The Oakland Press

Acclaimed Shakespear­ean actor Antony Sher dies at 72

- By Jill Lawless

LONDON » Antony Sher, one of the most acclaimed Shakespear­ean actors of his generation, has died aged 72, the Royal Shakespear­e Company said Friday.

Sher had been diagnosed with terminal cancer earlier this year. His husband, Royal Shakespear­e Company Artistic Director Gregory Doran, took leave from his job to care for him.

Born in Cape Town, South Africa in 1949, Sher moved to Britain in the late 1960s to study drama. He joined the RSC in 1982 and had a breakthrou­gh role in 1984 as the usurping king in “Richard III.”

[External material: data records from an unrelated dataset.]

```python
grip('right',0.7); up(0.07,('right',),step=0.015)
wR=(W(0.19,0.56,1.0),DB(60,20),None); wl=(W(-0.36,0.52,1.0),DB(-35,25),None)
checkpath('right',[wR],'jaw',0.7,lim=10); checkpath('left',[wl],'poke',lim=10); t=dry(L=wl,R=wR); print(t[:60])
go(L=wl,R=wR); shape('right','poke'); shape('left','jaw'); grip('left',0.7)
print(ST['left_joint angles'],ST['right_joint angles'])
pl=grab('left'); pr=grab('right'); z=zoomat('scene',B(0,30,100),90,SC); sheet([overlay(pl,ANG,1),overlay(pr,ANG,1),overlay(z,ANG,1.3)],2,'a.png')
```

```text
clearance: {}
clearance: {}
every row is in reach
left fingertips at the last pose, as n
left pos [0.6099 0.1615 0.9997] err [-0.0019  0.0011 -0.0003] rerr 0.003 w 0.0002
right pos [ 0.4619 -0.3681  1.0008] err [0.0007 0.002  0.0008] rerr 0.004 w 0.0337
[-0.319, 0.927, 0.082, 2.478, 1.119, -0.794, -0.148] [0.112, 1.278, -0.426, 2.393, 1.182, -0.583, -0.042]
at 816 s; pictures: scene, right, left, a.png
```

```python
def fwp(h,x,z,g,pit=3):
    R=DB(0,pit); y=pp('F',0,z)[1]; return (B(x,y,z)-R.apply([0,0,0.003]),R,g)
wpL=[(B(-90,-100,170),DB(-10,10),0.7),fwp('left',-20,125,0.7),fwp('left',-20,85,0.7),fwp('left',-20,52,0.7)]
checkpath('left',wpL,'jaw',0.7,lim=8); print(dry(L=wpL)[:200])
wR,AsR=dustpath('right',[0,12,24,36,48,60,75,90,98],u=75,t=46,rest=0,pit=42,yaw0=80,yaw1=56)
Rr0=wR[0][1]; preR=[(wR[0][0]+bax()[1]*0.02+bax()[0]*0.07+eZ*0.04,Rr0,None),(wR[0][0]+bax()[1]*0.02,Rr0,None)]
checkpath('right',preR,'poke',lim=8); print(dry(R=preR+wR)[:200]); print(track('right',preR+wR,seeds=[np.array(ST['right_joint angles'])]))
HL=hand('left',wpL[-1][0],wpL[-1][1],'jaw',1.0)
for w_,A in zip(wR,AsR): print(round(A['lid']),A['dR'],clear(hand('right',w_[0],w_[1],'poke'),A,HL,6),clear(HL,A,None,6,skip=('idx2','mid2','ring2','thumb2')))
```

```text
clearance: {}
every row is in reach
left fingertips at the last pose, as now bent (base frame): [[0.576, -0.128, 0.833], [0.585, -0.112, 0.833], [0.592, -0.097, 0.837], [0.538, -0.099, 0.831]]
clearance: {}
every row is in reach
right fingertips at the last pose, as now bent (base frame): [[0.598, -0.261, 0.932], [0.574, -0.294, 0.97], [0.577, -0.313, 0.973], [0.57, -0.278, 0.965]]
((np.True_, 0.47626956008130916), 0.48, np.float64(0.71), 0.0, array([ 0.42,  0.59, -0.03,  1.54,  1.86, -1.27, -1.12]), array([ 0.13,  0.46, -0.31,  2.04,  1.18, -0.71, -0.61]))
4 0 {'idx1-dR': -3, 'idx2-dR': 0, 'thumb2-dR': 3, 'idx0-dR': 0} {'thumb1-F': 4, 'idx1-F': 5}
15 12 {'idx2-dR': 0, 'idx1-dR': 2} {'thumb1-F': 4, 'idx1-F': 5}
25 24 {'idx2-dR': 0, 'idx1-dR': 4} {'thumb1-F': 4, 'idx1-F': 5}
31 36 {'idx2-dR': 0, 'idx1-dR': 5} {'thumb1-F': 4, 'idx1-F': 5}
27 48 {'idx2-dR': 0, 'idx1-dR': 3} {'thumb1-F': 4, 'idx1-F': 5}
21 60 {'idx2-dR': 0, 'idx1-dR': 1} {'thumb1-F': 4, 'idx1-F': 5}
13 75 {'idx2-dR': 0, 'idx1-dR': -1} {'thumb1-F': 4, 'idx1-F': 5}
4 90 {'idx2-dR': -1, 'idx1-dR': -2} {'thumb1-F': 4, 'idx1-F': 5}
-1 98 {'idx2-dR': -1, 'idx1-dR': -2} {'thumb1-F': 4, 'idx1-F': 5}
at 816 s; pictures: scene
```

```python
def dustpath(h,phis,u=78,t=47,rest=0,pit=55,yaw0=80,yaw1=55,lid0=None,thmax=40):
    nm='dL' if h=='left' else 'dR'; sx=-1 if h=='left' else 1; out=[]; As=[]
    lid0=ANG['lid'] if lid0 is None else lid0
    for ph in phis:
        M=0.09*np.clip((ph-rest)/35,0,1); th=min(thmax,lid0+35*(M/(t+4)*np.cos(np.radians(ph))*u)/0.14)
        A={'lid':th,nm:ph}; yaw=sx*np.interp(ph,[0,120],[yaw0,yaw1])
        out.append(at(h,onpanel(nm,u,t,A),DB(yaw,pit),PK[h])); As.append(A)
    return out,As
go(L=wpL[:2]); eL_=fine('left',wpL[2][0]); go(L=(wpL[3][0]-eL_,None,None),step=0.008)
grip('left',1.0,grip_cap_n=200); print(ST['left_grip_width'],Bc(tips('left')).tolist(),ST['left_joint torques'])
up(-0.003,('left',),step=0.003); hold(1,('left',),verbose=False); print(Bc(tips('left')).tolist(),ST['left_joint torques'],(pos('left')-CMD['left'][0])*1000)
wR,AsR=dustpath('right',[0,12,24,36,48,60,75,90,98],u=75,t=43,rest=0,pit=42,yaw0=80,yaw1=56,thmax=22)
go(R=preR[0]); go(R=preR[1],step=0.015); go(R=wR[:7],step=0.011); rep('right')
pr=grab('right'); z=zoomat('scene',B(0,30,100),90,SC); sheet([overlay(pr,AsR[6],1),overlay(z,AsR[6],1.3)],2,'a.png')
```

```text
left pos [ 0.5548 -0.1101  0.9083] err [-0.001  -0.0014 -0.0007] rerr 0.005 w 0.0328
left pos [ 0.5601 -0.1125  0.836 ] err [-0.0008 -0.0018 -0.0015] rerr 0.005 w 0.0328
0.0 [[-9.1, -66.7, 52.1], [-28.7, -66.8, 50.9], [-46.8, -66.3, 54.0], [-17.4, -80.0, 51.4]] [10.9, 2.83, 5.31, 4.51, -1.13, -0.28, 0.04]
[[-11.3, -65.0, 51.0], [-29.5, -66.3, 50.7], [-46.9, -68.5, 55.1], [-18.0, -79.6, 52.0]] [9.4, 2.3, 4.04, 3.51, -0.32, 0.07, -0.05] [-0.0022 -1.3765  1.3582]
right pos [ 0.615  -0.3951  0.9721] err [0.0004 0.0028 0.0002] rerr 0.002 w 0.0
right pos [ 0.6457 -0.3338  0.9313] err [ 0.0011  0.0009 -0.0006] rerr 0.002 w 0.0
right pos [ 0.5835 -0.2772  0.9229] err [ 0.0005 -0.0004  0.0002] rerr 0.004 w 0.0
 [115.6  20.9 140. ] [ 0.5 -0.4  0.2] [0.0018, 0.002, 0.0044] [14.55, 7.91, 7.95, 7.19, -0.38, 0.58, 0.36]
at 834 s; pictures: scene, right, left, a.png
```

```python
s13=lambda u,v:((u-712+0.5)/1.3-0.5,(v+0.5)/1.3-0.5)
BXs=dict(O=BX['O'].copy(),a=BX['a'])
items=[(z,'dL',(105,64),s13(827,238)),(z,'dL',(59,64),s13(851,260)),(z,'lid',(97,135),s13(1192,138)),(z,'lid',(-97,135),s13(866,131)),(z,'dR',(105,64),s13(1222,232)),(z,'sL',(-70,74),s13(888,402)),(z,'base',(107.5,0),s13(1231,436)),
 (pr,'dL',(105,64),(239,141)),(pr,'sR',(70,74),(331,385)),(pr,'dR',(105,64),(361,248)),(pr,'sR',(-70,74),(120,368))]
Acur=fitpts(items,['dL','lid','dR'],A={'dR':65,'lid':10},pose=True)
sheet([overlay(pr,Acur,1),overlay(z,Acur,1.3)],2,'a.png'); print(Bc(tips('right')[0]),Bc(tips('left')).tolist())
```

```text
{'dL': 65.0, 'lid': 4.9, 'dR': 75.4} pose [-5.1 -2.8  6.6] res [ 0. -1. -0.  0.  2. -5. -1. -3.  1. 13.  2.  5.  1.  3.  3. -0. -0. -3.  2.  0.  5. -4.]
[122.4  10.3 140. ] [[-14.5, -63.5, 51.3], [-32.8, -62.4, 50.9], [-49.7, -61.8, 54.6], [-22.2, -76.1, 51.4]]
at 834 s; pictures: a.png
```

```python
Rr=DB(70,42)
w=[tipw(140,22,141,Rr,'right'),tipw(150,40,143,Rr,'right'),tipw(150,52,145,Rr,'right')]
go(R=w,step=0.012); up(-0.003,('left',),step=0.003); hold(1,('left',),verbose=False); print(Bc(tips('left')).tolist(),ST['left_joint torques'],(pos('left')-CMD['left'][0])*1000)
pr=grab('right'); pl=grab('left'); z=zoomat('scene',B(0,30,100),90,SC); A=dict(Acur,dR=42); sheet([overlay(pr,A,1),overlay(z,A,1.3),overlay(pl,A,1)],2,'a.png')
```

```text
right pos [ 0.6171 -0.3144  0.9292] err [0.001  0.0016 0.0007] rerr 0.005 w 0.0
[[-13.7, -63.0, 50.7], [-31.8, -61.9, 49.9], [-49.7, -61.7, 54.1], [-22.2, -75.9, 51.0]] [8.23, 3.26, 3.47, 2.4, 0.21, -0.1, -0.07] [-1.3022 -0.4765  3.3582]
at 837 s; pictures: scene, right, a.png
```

He went on to play most of Shakespear­e’s meaty male roles, including Falstaff in the “Henry IV” plays, Leontes in “The Winter’s Tale,” Shylock in “The Merchant of Venice,” Iago in “Othello” and the title characters in “Macbeth” and “King Lear.”

Non-Shakespear­ean roles for the company, based in the Bard’s hometown of Stratford-upon-Avon, included Willy Loman in Arthur Miller’s “Death of a Salesman” and the title role in Moliere’s “Tartuffe.”

Sher also performed with Liverpool’s innovative Everyman Theatre and at many of London’s main theaters, getting his first West End starring role as a drag artist in Harvey Fierstein’s “Torch Song Trilogy.” He won the 1985 bestactor Olivier Award jointly for “Torch Song Trilogy” and “Richard III.”

He gained a second Olivier, as well as a Tony Award nomination for playing artist Stanley Spencer in Pam Gems’ “Stanley” at the National Theatre and on Broadway.

After winning acclaim as a pillar of British theater, Sher began to explore both his Jewish and his South African heritage.

He adapted Primo Levi’s powerful Auschwitz memoir “If This is a Man” into a one-man stage show, “Primo,” that ran on Broadway in 2005.

He created the solo show despite being afflicted with debilitati­ng stage fright.

“If you suffer from stage fright, is it a good idea to perform a one-man show? The answer, surprising­ly, turns out to be yes,” Sher told the Associated Press in 2005. “It is the best cure for stage fright in the world, because it’s make or break. There’s no middle ground.”

Sher’s last role for the RSC came in 2019 in South African writer John Kani’s “Kunene and The King.” Sher played a veteran actor diagnosed with cancer, looked after by a Black South African carer.